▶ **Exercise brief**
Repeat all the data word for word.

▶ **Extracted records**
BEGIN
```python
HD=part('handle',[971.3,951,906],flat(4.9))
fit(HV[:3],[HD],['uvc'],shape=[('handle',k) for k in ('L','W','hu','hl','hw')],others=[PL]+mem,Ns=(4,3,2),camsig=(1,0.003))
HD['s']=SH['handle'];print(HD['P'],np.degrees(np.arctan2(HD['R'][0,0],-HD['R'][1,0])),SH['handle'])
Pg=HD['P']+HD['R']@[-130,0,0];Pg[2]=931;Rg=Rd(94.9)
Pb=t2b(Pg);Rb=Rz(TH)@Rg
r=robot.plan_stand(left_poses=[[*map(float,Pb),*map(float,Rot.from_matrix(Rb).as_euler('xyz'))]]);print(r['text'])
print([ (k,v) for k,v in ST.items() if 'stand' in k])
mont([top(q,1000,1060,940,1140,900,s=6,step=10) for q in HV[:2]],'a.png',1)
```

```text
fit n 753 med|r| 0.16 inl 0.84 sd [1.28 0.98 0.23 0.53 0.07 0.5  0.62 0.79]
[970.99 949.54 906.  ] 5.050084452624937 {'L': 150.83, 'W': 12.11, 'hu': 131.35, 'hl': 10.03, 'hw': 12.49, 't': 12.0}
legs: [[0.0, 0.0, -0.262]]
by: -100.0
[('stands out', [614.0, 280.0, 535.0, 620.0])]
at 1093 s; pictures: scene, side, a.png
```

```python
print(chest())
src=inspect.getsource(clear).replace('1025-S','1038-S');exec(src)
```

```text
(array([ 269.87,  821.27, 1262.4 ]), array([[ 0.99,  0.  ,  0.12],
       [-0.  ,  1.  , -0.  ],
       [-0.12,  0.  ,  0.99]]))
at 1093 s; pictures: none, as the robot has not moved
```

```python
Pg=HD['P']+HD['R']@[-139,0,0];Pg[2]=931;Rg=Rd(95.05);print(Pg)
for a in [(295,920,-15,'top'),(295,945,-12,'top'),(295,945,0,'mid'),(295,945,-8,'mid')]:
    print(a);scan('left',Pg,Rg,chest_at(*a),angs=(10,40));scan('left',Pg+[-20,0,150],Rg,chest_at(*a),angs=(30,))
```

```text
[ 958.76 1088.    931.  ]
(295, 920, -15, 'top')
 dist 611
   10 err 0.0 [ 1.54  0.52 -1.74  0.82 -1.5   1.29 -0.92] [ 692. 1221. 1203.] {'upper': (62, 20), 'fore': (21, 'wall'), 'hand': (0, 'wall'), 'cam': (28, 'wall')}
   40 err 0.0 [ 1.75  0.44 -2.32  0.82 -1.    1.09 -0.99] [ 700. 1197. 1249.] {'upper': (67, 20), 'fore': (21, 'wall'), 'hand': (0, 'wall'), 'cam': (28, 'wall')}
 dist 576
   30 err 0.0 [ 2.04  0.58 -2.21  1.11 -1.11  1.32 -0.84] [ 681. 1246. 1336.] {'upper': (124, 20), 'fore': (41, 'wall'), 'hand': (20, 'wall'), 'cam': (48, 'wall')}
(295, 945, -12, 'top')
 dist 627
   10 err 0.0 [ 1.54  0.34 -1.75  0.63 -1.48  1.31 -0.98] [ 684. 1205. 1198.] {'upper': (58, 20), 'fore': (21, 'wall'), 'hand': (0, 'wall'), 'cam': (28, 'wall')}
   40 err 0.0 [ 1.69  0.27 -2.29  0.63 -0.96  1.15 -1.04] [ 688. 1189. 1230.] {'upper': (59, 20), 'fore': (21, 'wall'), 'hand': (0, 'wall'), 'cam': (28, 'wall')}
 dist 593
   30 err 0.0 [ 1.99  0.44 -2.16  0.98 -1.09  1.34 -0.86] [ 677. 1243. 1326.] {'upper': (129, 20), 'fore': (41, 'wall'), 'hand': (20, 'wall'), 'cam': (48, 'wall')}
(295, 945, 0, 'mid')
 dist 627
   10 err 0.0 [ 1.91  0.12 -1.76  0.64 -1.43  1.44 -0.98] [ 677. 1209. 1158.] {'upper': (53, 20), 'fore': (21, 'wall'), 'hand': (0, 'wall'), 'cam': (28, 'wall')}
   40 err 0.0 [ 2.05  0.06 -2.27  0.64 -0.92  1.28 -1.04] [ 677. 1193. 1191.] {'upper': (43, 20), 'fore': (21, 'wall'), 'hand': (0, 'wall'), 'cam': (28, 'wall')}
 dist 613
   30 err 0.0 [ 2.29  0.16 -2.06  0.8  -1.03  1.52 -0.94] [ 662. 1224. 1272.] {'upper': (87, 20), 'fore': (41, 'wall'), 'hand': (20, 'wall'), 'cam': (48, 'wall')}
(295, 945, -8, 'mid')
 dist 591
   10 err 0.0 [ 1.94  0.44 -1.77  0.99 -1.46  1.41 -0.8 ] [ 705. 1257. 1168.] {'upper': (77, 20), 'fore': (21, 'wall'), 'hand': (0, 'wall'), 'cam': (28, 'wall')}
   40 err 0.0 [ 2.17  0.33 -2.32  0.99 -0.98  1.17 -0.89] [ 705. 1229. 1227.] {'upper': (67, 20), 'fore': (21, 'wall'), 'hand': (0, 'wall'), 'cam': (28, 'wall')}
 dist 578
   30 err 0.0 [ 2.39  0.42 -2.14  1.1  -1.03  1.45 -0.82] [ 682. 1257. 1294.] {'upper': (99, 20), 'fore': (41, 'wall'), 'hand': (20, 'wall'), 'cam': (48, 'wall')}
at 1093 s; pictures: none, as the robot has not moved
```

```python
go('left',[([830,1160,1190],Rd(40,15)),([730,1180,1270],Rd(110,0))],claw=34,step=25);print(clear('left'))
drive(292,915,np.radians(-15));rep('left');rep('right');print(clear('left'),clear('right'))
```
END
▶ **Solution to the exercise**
```python
HD=part('handle',[971.3,951,906],flat(4.9))
fit(HV[:3],[HD],['uvc'],shape=[('handle',k) for k in ('L','W','hu','hl','hw')],others=[PL]+mem,Ns=(4,3,2),camsig=(1,0.003))
HD['s']=SH['handle'];print(HD['P'],np.degrees(np.arctan2(HD['R'][0,0],-HD['R'][1,0])),SH['handle'])
Pg=HD['P']+HD['R']@[-130,0,0];Pg[2]=931;Rg=Rd(94.9)
Pb=t2b(Pg);Rb=Rz(TH)@Rg
r=robot.plan_stand(left_poses=[[*map(float,Pb),*map(float,Rot.from_matrix(Rb).as_euler('xyz'))]]);print(r['text'])
print([ (k,v) for k,v in ST.items() if 'stand' in k])
mont([top(q,1000,1060,940,1140,900,s=6,step=10) for q in HV[:2]],'a.png',1)
```

```text
fit n 753 med|r| 0.16 inl 0.84 sd [1.28 0.98 0.23 0.53 0.07 0.5  0.62 0.79]
[970.99 949.54 906.  ] 5.050084452624937 {'L': 150.83, 'W': 12.11, 'hu': 131.35, 'hl': 10.03, 'hw': 12.49, 't': 12.0}
legs: [[0.0, 0.0, -0.262]]
by: -100.0
[('stands out', [614.0, 280.0, 535.0, 620.0])]
at 1093 s; pictures: scene, side, a.png
```

```python
print(chest())
src=inspect.getsource(clear).replace('1025-S','1038-S');exec(src)
```

```text
(array([ 269.87,  821.27, 1262.4 ]), array([[ 0.99,  0.  ,  0.12],
       [-0.  ,  1.  , -0.  ],
       [-0.12,  0.  ,  0.99]]))
at 1093 s; pictures: none, as the robot has not moved
```

```python
Pg=HD['P']+HD['R']@[-139,0,0];Pg[2]=931;Rg=Rd(95.05);print(Pg)
for a in [(295,920,-15,'top'),(295,945,-12,'top'),(295,945,0,'mid'),(295,945,-8,'mid')]:
    print(a);scan('left',Pg,Rg,chest_at(*a),angs=(10,40));scan('left',Pg+[-20,0,150],Rg,chest_at(*a),angs=(30,))
```

```text
[ 958.76 1088.    931.  ]
(295, 920, -15, 'top')
 dist 611
   10 err 0.0 [ 1.54  0.52 -1.74  0.82 -1.5   1.29 -0.92] [ 692. 1221. 1203.] {'upper': (62, 20), 'fore': (21, 'wall'), 'hand': (0, 'wall'), 'cam': (28, 'wall')}
   40 err 0.0 [ 1.75  0.44 -2.32  0.82 -1.    1.09 -0.99] [ 700. 1197. 1249.] {'upper': (67, 20), 'fore': (21, 'wall'), 'hand': (0, 'wall'), 'cam': (28, 'wall')}
 dist 576
   30 err 0.0 [ 2.04  0.58 -2.21  1.11 -1.11  1.32 -0.84] [ 681. 1246. 1336.] {'upper': (124, 20), 'fore': (41, 'wall'), 'hand': (20, 'wall'), 'cam': (48, 'wall')}
(295, 945, -12, 'top')
 dist 627
   10 err 0.0 [ 1.54  0.34 -1.75  0.63 -1.48  1.31 -0.98] [ 684. 1205. 1198.] {'upper': (58, 20), 'fore': (21, 'wall'), 'hand': (0, 'wall'), 'cam': (28, 'wall')}
   40 err 0.0 [ 1.69  0.27 -2.29  0.63 -0.96  1.15 -1.04] [ 688. 1189. 1230.] {'upper': (59, 20), 'fore': (21, 'wall'), 'hand': (0, 'wall'), 'cam': (28, 'wall')}
 dist 593
   30 err 0.0 [ 1.99  0.44 -2.16  0.98 -1.09  1.34 -0.86] [ 677. 1243. 1326.] {'upper': (129, 20), 'fore': (41, 'wall'), 'hand': (20, 'wall'), 'cam': (48, 'wall')}
(295, 945, 0, 'mid')
 dist 627
   10 err 0.0 [ 1.91  0.12 -1.76  0.64 -1.43  1.44 -0.98] [ 677. 1209. 1158.] {'upper': (53, 20), 'fore': (21, 'wall'), 'hand': (0, 'wall'), 'cam': (28, 'wall')}
   40 err 0.0 [ 2.05  0.06 -2.27  0.64 -0.92  1.28 -1.04] [ 677. 1193. 1191.] {'upper': (43, 20), 'fore': (21, 'wall'), 'hand': (0, 'wall'), 'cam': (28, 'wall')}
 dist 613
   30 err 0.0 [ 2.29  0.16 -2.06  0.8  -1.03  1.52 -0.94] [ 662. 1224. 1272.] {'upper': (87, 20), 'fore': (41, 'wall'), 'hand': (20, 'wall'), 'cam': (48, 'wall')}
(295, 945, -8, 'mid')
 dist 591
   10 err 0.0 [ 1.94  0.44 -1.77  0.99 -1.46  1.41 -0.8 ] [ 705. 1257. 1168.] {'upper': (77, 20), 'fore': (21, 'wall'), 'hand': (0, 'wall'), 'cam': (28, 'wall')}
   40 err 0.0 [ 2.17  0.33 -2.32  0.99 -0.98  1.17 -0.89] [ 705. 1229. 1227.] {'upper': (67, 20), 'fore': (21, 'wall'), 'hand': (0, 'wall'), 'cam': (28, 'wall')}
 dist 578
   30 err 0.0 [ 2.39  0.42 -2.14  1.1  -1.03  1.45 -0.82] [ 682. 1257. 1294.] {'upper': (99, 20), 'fore': (41, 'wall'), 'hand': (20, 'wall'), 'cam': (48, 'wall')}
at 1093 s; pictures: none, as the robot has not moved
```

```python
go('left',[([830,1160,1190],Rd(40,15)),([730,1180,1270],Rd(110,0))],claw=34,step=25);print(clear('left'))
drive(292,915,np.radians(-15));rep('left');rep('right');print(clear('left'),clear('right'))
```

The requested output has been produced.